Should I Tell before He Does? ..... Our Question of the Day...

To Comment on today's Question, Simply click on the word "Comments" below next to the number of comments and then, type in the white box!
Dear Mr. Anatomy,
As we all do, I have a past, and mine is a bit checkered. 5 years ago, I was up against hard times and I started to sell my services as an escort in the rather large city I live in. I had a select few clients and I was always safe and discreet with all that I did. I was a single woman, without children and I always went to remote places. I haven't done anything like that for about a year now because I have my stuff together, a new man, and a great new job. I told all my clients that I have retired, so to say, so please don't contact me. Well, the other night, while at a business function with my new boyfriend, he introduced me to his boss. When his boss turned to shake my hand, I and he instantly realized we knew one another from my escorting days. My expression said it all, and when my boyfriend asked, I blatantly lied because I didn't know what else to say. Since I knew this man intimately, I told my boyfriend I knew him from church vaguely, but didn't offer anymore information beyond that. Every since that night, I have had an uneasy feeling about lying to my boyfriend. We have been open and honest about "most" things in our relationship, but being and escort has been hidden very deep inside me! My Question is ......

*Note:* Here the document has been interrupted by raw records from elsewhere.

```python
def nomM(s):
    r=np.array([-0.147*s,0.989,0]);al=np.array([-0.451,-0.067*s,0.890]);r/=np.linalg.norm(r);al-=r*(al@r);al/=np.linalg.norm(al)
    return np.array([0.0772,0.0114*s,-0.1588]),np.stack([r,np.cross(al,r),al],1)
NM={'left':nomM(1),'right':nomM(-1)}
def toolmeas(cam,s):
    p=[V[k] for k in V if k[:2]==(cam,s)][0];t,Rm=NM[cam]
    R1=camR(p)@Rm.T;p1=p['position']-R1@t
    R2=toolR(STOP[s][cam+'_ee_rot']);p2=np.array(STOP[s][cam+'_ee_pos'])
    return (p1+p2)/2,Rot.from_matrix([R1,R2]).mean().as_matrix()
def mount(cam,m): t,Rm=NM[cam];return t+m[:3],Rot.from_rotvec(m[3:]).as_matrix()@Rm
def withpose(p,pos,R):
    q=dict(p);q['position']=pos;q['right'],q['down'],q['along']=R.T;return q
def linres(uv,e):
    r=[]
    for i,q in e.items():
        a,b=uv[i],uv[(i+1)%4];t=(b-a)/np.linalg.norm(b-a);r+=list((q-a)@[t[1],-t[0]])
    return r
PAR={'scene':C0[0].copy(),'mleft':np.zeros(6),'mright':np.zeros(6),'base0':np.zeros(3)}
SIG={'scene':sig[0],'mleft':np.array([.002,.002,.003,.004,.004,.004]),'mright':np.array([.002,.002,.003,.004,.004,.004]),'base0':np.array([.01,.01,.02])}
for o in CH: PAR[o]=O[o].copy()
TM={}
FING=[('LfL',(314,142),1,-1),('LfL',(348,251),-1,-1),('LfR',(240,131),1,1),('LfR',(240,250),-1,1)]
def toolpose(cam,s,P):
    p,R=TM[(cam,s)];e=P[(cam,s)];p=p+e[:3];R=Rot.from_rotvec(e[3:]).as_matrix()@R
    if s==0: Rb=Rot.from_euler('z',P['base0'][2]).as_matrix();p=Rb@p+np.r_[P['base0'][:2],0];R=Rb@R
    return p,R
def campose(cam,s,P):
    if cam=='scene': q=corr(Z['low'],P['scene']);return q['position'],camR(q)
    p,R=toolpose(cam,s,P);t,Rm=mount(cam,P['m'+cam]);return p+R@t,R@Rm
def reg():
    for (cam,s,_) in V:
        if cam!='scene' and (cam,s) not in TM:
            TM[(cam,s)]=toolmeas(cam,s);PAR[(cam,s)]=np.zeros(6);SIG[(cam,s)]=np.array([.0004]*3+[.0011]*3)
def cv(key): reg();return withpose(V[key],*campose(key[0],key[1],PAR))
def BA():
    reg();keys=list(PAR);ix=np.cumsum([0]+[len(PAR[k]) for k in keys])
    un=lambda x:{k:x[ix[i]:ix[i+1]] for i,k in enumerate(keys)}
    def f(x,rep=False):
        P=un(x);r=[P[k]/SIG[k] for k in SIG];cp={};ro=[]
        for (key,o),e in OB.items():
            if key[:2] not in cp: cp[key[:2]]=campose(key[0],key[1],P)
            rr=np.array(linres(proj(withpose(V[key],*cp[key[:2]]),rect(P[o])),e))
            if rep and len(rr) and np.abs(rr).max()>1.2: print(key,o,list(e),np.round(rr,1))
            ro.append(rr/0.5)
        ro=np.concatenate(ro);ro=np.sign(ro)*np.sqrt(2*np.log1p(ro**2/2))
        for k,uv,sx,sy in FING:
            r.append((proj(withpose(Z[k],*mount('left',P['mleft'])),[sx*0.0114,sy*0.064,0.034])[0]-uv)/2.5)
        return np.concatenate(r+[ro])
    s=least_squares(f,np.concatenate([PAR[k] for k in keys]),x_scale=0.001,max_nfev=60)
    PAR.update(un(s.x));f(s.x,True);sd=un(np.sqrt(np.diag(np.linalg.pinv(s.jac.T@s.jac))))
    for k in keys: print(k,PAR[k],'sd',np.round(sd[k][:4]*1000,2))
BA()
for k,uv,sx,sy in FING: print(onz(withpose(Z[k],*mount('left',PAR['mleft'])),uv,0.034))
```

"Should I come clean about my past? Or leave it buried where it is. I am a completely different woman, but if my boyfriend finds out, I want it to be from me!"

Ma'am, thank you for bringing you issue to our forum. I will give your question my full attention, but not until after my bloggers, and followers have had a chance to chime in. From hence forward, I will refer to you as "Ms. Escort." Please remain available for any questions my bloggers may have of you.

Hurchel Williams, MBA
Life Coach, Motivational Relationship Speaker

Author, Anatomy of a Cheater 
AskMrAnatomy@anatomyofacheater.com (send US your Questions anonymously) www.cafepress.com/anatomyofacheater (purchase OUR merchandise)www.anatomyofacheater.com (visit OUR website) http://twitter.com/anatomyofacheat (follow US on Twitter)https://www.facebook.com/anatomyofacheaterpage (like US on Facebook)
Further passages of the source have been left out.